Eventi, storia, cultura occitana al Centro di Documentazione Valle Stura
Con l’estate riprendono vigore le iniziative del Centro di Documentazione Valle Stura, grazie alle risorse erogate al Comune di Sambuco nell’ambito del Finanziamento ex art.1, co.5 lett. e) D.L. 19/2024 Presidenza del Consiglio dei Ministri - DIPARTIMENTO PER LE POLITICHE DI COESIONE E PER IL SUD.
Il Centro ospiterà per tutta l’estate "BOGRE. La mostra", tratta dal docu-film di Fredo Valla Bogre la grande eresia europea. La mostra, curata da Fredo Valla ed Elia Lombardo e realizzata da Espaci Occitan, si incentra sulla storia dei catari e bogomili, raccontando le emozioni di coloro che hanno lavorato alla creazione del docu-film (che sarà proiettato a Sambuco mercoledì 12 agosto alle 20.30). Nata con l’intenzione di trasferire al pubblico del film l’esperienza intima e umana che il regista e la sua troupe stavano vivendo, propone immagini, video, racconti inediti e riflessioni raccolte nel lungo viaggio di ricostruzione della storia di Bogomili e Catari, dalla Bulgaria all’Occitania francese. Il viaggio è arricchito dagli oggetti originali creati per il film dagli artisti Michelangelo Tallone, Marco Tallone e Valentina Salvatico. La mostra è visitabile nei fine settimana a partire dal 27 e 28 giugno dalle 14 alle 18; a luglio i sabati e le domeniche dalle 14 alle 18; ad agosto dal giovedì alla domenica dalle 14 alle 18 e a settembre i sabati e domenica 5-6-12-13 dalle 14 alle 18. Sarà altresì visitabile in occasione di tutti gli eventi serali che si svolgeranno in estate presso il centro.
Venerdì 10 luglio alle ore 21 presentazione del decimo libro dell'antropologa Lidia Dutto, Di latte e di sangue.
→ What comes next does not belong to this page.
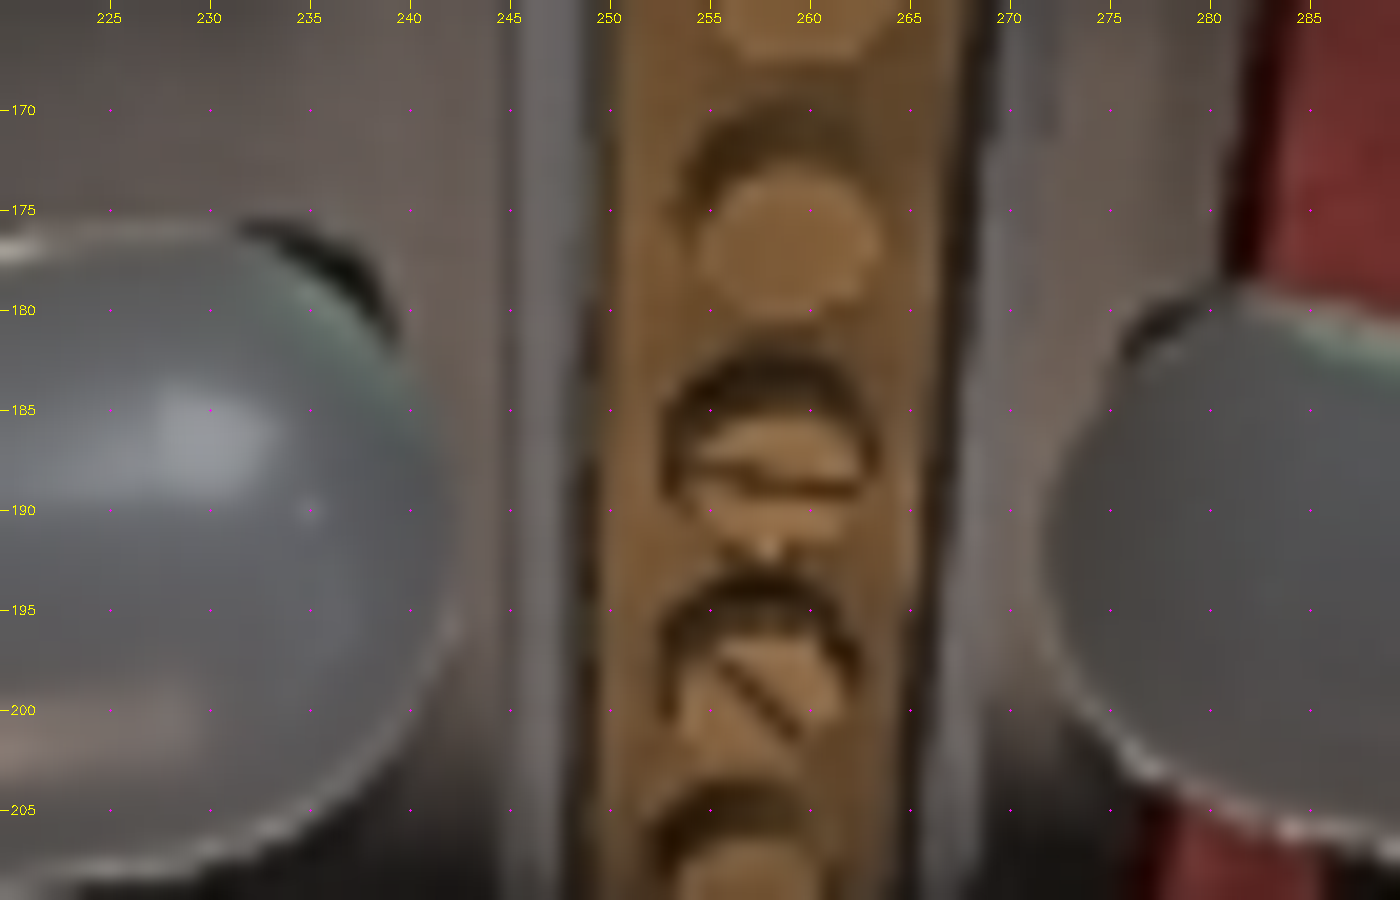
Latte materno, neonati a balia, abbandonati ed affiliati nel passato di un’area alpina ed oltre. Per le generazioni del passato il latte materno costituiva l’unico alimento in grado di garantire la sopravvivenza di ogni nuovo nato. Essenziale per i piccoli della famiglia, il latte materno poteva parimenti costituire nutrimento per neonati esterni, e il baliatico rappresentava una piccola fonte di introito per le famiglie delle puerpere, nel caso di accudimento dei figli di famiglie benestanti, e una formula di umanità nel caso degli esposti, collocati d’urgenza dagli Ospizi dei Trovatelli. Sacralità del latte materno e solidarietà femminile, il mestiere di balia e le mancate restituzioni, fenomeni che hanno fortemente interessato la vallate di montagna sino al secondo dopoguerra.
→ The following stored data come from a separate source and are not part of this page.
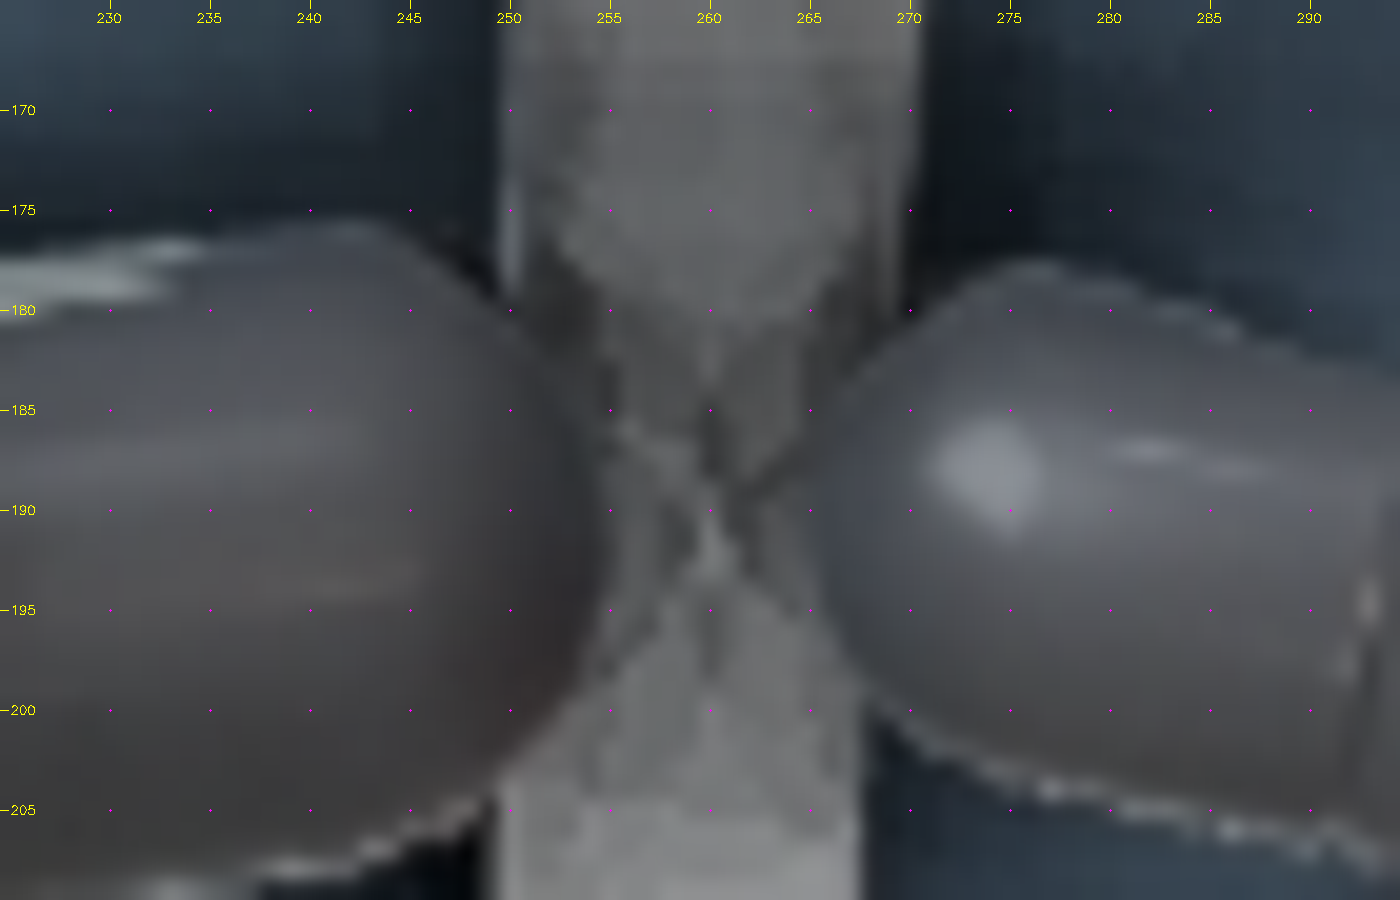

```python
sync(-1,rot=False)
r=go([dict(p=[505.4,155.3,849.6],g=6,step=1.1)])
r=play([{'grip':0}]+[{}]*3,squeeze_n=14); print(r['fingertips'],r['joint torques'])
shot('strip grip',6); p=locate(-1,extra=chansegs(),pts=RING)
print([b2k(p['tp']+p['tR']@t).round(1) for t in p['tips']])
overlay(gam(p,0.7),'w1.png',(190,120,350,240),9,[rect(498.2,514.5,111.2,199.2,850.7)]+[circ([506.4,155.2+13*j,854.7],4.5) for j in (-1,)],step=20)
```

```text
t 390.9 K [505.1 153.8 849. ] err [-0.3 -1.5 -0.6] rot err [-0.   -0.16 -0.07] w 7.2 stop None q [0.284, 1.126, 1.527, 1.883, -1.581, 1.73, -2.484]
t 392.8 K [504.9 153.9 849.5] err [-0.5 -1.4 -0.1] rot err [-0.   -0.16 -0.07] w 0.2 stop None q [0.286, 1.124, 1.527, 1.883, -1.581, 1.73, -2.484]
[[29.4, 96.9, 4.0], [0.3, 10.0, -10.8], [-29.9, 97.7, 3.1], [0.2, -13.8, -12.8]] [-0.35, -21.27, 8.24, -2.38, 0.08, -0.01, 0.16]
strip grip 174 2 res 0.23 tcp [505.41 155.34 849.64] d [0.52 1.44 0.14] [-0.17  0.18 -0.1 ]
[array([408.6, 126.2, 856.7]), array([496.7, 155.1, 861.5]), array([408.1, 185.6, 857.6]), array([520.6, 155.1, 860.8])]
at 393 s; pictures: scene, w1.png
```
Venerdì 24 luglio alle ore 21 presentazione de La delicatezza del silenzio, edito da ArabaFenice, secondo romanzo di Mario Dalmasso, guardiaparco delle Aree Protette Alpi Marittime, co-fondatore della Biblioteca di Robilante, del Museo della Fisarmonica, della Musica e dell’Arte Popolare, delle associazioni Limodoro, la Berteula e “Verso la Riserva Orrido Barme” e del Centro Documentazione Cultura locale Valle Vermenagna. Marzo 1964. Mentre un'inchiesta giornalistica mette in luce la miseria desolata e senza speranza dei montanari delle valli cuneesi, nel piccolo paese di Vernante qualcuno intravede un gran guadagno. La grande storia s'intreccia con la piccola cronaca nelle pieghe dei giorni volgendo la vicenda in un dramma romantico. Perché, in fondo, è sovente l'amore a guidare le scelte, nella delicatezza del silenzio. Ma nel concitato racconto, dove sarà finito il silenzio?
Sarà come sempre visitabile anche l’esposizione permanente dedicata alla Baìa di Sambuco, integrata dal nuovo documentario realizzato da Espaci Occitan e Unione Montana Valle Stura, per la regia di Silvia Pesce, con riprese d’epoca, filmati dell’edizione del 2024 e interviste ai protagonisti della più sentita e partecipata tradizione locale.
Tutte le visite e gli eventi sono a ingresso libero e gratuito. Il calendario di aperture e iniziative è consultabile anche sulla pagina Fb @CentrodiDocumentazioneValleStura.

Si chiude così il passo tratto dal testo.